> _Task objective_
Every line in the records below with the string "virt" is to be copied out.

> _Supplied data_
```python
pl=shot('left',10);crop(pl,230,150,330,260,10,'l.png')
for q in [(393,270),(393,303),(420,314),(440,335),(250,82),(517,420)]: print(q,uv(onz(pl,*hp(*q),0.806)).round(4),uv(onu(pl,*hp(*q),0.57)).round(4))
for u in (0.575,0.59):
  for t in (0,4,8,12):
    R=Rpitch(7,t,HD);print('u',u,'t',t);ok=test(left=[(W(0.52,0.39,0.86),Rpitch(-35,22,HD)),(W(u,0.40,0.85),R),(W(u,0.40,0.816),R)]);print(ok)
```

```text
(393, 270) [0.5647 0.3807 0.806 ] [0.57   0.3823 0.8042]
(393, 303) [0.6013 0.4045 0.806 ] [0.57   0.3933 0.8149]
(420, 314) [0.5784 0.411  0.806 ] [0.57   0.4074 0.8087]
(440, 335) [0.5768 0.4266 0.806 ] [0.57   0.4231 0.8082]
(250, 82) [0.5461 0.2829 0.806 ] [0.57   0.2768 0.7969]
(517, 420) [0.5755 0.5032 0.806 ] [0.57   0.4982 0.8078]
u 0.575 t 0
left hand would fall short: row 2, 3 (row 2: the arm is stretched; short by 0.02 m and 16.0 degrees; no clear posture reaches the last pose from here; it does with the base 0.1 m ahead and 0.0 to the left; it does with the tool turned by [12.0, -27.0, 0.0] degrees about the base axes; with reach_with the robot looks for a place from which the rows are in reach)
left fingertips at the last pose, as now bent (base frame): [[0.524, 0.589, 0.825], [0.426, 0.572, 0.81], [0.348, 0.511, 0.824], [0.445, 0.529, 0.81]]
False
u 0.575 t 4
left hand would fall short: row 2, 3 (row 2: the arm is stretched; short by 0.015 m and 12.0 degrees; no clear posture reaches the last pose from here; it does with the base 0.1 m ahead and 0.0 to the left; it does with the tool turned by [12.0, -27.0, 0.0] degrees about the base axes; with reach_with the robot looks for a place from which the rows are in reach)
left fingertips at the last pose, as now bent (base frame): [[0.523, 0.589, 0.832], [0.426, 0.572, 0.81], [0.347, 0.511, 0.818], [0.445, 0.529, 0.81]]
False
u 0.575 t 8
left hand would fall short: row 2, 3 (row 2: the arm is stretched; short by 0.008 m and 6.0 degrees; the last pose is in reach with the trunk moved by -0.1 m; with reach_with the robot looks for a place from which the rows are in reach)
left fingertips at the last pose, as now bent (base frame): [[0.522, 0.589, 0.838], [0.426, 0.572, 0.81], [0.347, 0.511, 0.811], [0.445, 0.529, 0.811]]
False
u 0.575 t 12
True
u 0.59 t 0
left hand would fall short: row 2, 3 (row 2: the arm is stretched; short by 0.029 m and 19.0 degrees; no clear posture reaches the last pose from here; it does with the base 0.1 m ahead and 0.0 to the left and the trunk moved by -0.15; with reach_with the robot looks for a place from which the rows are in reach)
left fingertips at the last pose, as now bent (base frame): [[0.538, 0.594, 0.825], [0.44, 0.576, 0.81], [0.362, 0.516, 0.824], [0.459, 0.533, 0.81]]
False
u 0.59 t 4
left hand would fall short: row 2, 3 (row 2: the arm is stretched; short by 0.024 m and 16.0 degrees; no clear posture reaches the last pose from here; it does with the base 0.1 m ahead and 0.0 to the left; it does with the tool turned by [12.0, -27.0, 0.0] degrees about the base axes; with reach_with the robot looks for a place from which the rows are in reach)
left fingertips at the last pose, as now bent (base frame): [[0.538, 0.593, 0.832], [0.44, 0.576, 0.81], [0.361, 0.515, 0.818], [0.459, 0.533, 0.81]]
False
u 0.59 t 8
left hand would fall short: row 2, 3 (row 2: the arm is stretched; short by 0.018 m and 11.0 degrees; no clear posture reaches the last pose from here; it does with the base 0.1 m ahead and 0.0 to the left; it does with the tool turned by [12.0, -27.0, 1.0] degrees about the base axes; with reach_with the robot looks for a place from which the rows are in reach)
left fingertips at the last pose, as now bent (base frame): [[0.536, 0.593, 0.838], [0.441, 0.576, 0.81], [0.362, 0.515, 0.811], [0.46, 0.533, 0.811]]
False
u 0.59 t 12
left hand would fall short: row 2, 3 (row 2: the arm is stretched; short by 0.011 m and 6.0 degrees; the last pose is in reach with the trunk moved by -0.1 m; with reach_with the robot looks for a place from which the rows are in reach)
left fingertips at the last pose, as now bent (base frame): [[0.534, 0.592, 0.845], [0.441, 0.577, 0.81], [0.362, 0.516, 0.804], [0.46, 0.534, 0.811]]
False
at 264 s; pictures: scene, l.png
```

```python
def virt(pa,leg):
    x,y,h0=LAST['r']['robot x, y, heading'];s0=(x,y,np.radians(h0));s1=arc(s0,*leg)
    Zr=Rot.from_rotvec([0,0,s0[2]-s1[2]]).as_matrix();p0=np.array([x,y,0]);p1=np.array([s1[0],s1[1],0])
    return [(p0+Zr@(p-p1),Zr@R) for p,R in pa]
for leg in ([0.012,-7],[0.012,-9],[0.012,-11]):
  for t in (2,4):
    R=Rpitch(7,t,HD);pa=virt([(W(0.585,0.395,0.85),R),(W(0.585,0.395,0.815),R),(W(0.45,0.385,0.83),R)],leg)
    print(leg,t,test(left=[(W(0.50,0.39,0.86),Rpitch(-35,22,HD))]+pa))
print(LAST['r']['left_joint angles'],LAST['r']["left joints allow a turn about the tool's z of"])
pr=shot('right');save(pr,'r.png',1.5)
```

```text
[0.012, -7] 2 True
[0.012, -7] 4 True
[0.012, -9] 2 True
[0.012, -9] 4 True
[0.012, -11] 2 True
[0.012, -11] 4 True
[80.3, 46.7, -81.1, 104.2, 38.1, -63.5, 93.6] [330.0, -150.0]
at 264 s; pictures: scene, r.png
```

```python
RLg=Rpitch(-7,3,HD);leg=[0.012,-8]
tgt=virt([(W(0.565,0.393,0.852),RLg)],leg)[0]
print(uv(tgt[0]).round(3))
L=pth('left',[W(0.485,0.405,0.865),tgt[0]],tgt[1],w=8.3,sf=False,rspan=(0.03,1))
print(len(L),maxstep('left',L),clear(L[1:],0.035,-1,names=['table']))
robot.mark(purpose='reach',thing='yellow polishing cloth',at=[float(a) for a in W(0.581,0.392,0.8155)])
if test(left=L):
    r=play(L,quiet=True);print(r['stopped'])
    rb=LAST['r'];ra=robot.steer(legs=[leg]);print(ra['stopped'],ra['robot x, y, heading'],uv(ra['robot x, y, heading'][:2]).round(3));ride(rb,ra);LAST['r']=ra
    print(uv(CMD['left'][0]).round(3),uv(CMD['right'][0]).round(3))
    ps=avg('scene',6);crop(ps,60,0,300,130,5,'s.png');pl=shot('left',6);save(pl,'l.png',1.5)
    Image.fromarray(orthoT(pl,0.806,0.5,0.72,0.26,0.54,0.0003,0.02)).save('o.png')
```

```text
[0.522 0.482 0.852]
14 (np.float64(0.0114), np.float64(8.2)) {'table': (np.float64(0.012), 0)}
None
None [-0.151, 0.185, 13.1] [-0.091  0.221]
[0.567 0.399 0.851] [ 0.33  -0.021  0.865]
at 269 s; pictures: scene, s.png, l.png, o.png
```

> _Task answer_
def virt(pa,leg):
    R=Rpitch(7,t,HD);pa=virt([(W(0.585,0.395,0.85),R),(W(0.585,0.395,0.815),R),(W(0.45,0.385,0.83),R)],leg)
tgt=virt([(W(0.565,0.393,0.852),RLg)],leg)[0]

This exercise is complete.